German prosecutors issue arrest warrants for purported CIA agents involved in rendition of European nationals

WASHINGTON, D.C. — German prosecutors have joined their Italian counterparts in issuing arrest warrants for a number of purported CIA agents involved in the rendition of European nationals in violation of European Union and national laws. A Munich court has issued arrest warrants for 13 purported CIA agents for the 2003 rendition to Afghanistan of Khaled al-Masri, a German citizen, from the Macedonian-Serbian border. After the CIA realized they had the wrong man, they deposited him in Albania. Because the staging of the al-Masri kidnapping took place on the island of Mallorca, Spanish prosecutors are also looking at indicting the CIA agents involved.

Italian prosecutors have issued arrest warrants for 26 purported CIA, as well as U.S. military personnel and Italian security personnel, for the 2003 rendition of an Egyptian cleric, Imam Abu Omar, a legal resident of Italy, from Milan to Egypt where he was imprisoned and tortured and likely murdered. The Italian indictments include Robert Seldon Lady, the CIA’s Station Chief in Milan and Lt. Col. Joseph L. Romano III, US Air Force, who, at the time, was a security officer at the U.S. airbase in Aviano, Italy.

However, WMR’s sources doubted whether all the wanted Americans are actually CIA agents due to the trail of expensive bills they racked up while deployed on their rendition missions in Italy and Spain. CIA sources have told this editor that the flashy activities and expensive bills accumulated by the Americans are more indicative of the rival Special Mission Units established by Defense Secretary Donald Rumsfeld to compete with the CIA. These units not only relied on active duty U.S. Special Operations forces but also reserve military personnel, retirees from the Special Forces, and select foreign nationals, including ex-British and Israeli special forces personnel. It would have been a violation of CIA regulations and tradecraft to run up expensive and traceable personal credit card expenses on such missions and to be so obvious, according to CIA sources.
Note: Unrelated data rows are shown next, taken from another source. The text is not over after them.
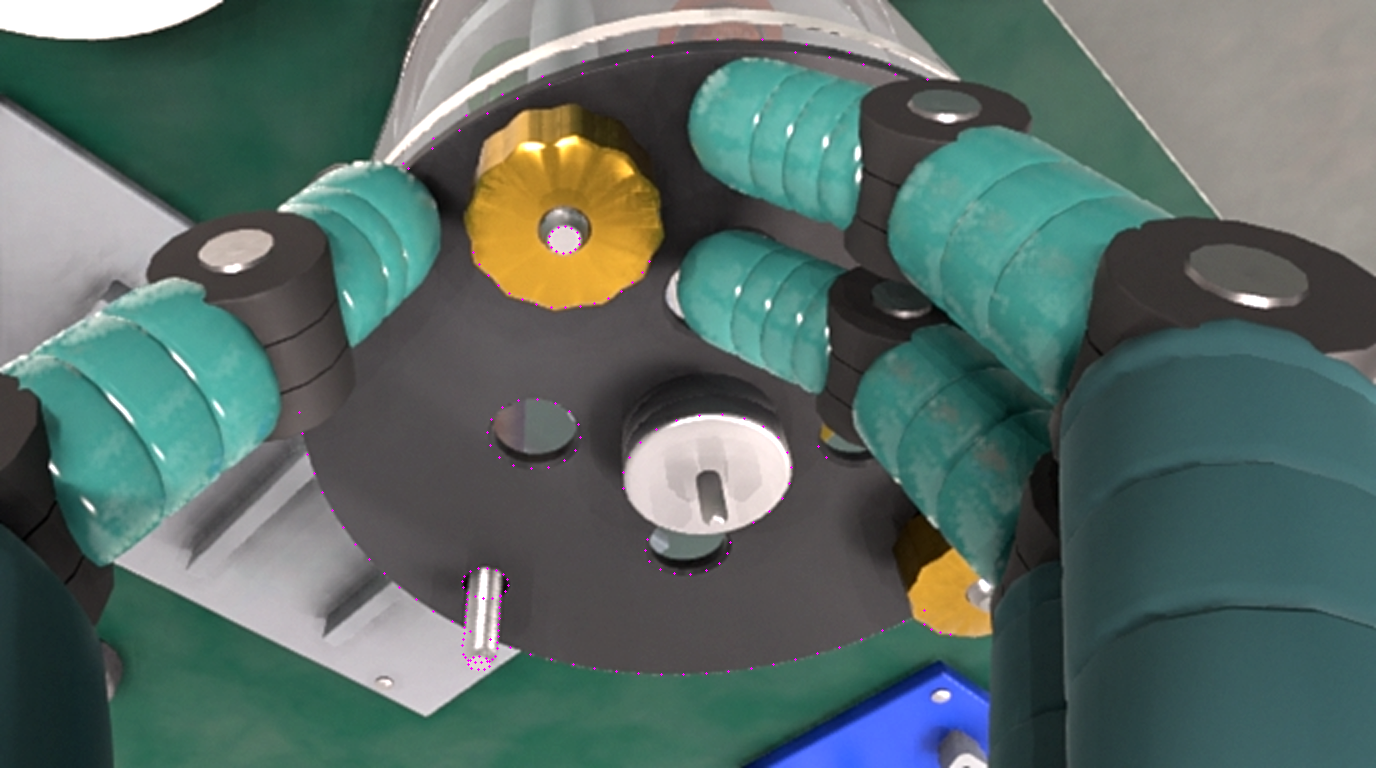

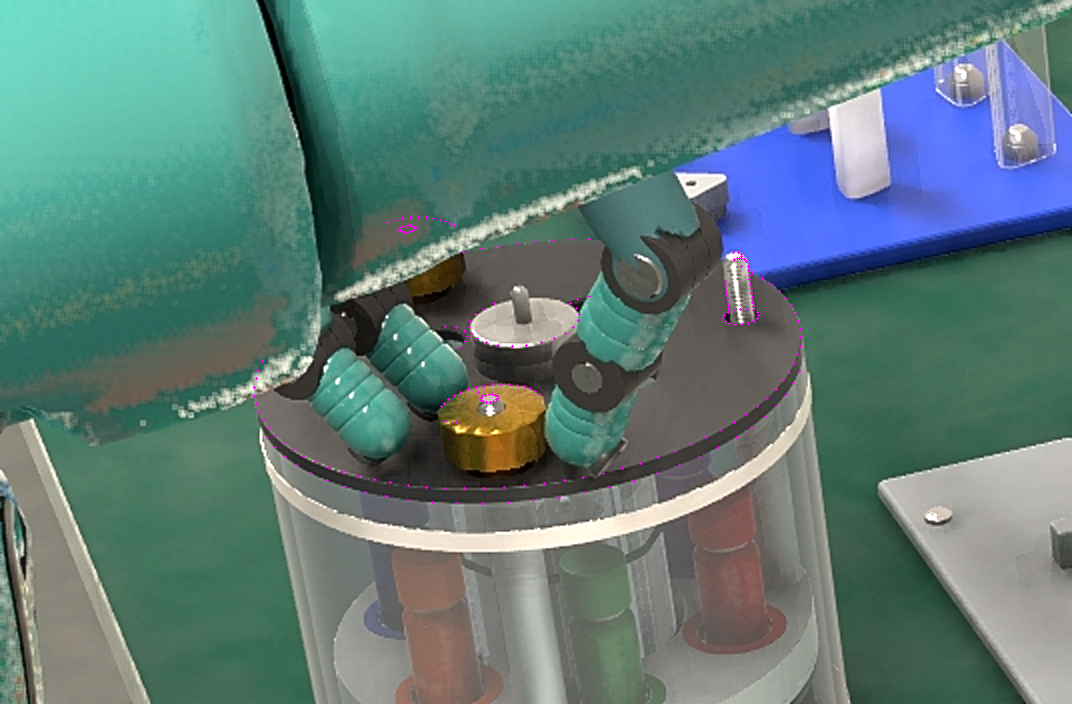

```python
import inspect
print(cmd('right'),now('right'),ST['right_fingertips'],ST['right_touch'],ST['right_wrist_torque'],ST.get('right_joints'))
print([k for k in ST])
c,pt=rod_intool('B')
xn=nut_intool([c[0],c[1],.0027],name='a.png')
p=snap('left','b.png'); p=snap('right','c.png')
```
According to the Los Angeles Times, the team that abducted Masri, including individuals using the aliases of Kirk James Bird and James Fairing, stayed at one of Mallorca’s most expensive hotels where they had one food bill of $1,625 and a charge for an $81 massage. U.S. contract flight crews ran up expenses on Mallorca for golf course and yacht club accommodations, expensive Spanish wines, spa treatments, crystal wine glasses, and shrimp cocktails, all the U.S. taxpayers’ expense. The team that abducted Abu Omar from Milan stayed at Milan’s most luxurious hotels — the Hilton, Sheraton, Principe di Savoia, and the Meridien Gallia at a cost for the U.S. taxpayers of $180,000 — and used their personal credit cards to run up expenses for high-priced rental cars and expensive meals.